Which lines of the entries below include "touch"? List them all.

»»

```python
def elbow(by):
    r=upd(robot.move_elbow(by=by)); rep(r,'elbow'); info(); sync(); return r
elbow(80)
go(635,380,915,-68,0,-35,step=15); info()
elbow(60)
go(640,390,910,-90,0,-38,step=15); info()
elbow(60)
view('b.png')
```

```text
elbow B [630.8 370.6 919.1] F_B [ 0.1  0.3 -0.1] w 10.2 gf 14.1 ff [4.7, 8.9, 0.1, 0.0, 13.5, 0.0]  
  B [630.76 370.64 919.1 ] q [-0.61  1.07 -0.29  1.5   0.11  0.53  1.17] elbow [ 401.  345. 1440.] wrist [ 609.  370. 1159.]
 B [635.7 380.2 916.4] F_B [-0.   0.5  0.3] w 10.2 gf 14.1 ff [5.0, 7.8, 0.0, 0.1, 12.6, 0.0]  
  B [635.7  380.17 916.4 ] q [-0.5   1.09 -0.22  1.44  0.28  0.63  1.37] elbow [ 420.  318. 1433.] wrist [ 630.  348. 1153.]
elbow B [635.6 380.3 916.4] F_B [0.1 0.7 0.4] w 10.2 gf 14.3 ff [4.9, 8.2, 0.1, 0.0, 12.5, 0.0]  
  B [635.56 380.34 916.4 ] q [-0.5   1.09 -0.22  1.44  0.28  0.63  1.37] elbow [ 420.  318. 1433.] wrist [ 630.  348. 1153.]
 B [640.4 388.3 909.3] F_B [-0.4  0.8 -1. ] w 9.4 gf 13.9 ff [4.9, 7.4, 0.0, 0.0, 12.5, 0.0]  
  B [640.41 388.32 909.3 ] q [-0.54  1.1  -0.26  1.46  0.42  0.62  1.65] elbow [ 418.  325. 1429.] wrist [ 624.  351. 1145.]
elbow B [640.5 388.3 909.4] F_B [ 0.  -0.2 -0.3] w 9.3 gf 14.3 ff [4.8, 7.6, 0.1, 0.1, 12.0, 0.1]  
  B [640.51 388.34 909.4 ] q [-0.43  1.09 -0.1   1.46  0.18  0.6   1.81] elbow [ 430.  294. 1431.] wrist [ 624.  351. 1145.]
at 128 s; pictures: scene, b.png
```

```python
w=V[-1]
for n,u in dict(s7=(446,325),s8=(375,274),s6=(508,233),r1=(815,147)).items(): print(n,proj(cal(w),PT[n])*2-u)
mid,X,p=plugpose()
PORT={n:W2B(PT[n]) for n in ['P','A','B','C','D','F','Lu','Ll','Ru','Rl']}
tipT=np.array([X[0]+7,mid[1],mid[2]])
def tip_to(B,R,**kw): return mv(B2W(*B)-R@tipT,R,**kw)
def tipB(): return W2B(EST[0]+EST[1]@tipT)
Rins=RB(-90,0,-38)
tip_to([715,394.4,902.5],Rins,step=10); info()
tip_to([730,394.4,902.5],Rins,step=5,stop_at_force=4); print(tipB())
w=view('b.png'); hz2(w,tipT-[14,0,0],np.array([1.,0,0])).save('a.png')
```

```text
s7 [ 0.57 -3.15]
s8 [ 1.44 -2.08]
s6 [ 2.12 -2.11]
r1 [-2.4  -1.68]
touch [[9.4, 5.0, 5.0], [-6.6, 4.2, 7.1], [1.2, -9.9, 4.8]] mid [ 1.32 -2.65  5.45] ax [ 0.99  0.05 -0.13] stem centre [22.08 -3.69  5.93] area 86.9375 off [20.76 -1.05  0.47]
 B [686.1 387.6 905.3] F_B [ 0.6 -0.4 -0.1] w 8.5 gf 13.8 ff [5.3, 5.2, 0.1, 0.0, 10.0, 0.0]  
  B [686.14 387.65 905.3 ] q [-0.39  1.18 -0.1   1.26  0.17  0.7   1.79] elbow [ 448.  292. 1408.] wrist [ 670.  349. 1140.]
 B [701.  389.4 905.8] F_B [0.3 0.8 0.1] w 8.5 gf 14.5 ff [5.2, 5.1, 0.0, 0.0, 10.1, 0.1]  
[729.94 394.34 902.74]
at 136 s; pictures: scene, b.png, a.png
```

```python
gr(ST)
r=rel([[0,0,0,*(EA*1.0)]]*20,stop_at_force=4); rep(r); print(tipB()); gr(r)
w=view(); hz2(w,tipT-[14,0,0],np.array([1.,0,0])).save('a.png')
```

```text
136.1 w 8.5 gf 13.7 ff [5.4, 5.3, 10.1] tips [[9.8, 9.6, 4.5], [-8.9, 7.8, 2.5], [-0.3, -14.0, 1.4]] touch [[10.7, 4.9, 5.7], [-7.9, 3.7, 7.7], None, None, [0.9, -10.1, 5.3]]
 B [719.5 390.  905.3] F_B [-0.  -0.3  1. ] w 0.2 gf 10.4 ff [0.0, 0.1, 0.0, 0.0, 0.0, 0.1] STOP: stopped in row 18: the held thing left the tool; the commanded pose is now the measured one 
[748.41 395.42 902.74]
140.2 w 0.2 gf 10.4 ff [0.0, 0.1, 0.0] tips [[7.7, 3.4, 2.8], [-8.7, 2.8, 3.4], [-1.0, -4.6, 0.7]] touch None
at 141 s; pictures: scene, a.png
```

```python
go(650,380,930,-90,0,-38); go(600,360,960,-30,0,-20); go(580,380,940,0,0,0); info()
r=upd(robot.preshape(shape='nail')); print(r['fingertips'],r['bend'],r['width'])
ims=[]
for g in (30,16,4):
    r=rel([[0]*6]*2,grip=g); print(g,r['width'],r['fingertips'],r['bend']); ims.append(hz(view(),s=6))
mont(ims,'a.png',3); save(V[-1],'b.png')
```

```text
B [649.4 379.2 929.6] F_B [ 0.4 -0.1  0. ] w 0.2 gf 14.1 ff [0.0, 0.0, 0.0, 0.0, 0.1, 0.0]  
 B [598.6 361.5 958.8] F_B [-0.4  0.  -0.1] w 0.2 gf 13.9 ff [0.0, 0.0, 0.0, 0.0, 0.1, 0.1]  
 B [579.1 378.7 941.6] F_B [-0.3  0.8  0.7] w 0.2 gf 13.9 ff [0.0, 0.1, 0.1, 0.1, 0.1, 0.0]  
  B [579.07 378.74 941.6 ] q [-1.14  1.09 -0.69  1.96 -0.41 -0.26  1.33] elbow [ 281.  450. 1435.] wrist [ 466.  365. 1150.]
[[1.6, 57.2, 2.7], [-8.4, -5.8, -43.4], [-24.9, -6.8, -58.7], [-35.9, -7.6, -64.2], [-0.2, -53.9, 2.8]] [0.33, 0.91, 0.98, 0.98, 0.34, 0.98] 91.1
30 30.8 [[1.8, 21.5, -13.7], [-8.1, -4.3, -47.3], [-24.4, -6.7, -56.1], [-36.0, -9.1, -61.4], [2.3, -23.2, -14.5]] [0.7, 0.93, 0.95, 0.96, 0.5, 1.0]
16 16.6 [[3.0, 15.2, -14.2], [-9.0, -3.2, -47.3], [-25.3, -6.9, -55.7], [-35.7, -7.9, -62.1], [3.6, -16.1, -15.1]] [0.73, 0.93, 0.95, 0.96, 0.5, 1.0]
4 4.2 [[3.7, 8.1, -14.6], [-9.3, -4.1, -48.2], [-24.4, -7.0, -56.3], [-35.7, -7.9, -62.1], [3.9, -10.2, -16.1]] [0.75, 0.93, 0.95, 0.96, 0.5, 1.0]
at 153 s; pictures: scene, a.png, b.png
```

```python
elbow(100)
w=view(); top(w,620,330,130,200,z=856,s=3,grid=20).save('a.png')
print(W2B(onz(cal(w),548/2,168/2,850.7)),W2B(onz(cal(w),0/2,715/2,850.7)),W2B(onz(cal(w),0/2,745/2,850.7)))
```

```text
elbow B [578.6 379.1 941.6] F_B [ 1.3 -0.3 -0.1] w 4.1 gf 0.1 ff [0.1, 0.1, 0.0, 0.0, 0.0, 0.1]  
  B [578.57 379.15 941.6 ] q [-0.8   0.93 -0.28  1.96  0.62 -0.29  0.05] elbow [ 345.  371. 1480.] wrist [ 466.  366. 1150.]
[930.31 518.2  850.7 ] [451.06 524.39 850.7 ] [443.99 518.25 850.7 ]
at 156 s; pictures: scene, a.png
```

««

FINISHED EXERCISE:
touch [[9.4, 5.0, 5.0], [-6.6, 4.2, 7.1], [1.2, -9.9, 4.8]] mid [ 1.32 -2.65  5.45] ax [ 0.99  0.05 -0.13] stem centre [22.08 -3.69  5.93] area 86.9375 off [20.76 -1.05  0.47]
136.1 w 8.5 gf 13.7 ff [5.4, 5.3, 10.1] tips [[9.8, 9.6, 4.5], [-8.9, 7.8, 2.5], [-0.3, -14.0, 1.4]] touch [[10.7, 4.9, 5.7], [-7.9, 3.7, 7.7], None, None, [0.9, -10.1, 5.3]]
140.2 w 0.2 gf 10.4 ff [0.0, 0.1, 0.0] tips [[7.7, 3.4, 2.8], [-8.7, 2.8, 3.4], [-1.0, -4.6, 0.7]] touch None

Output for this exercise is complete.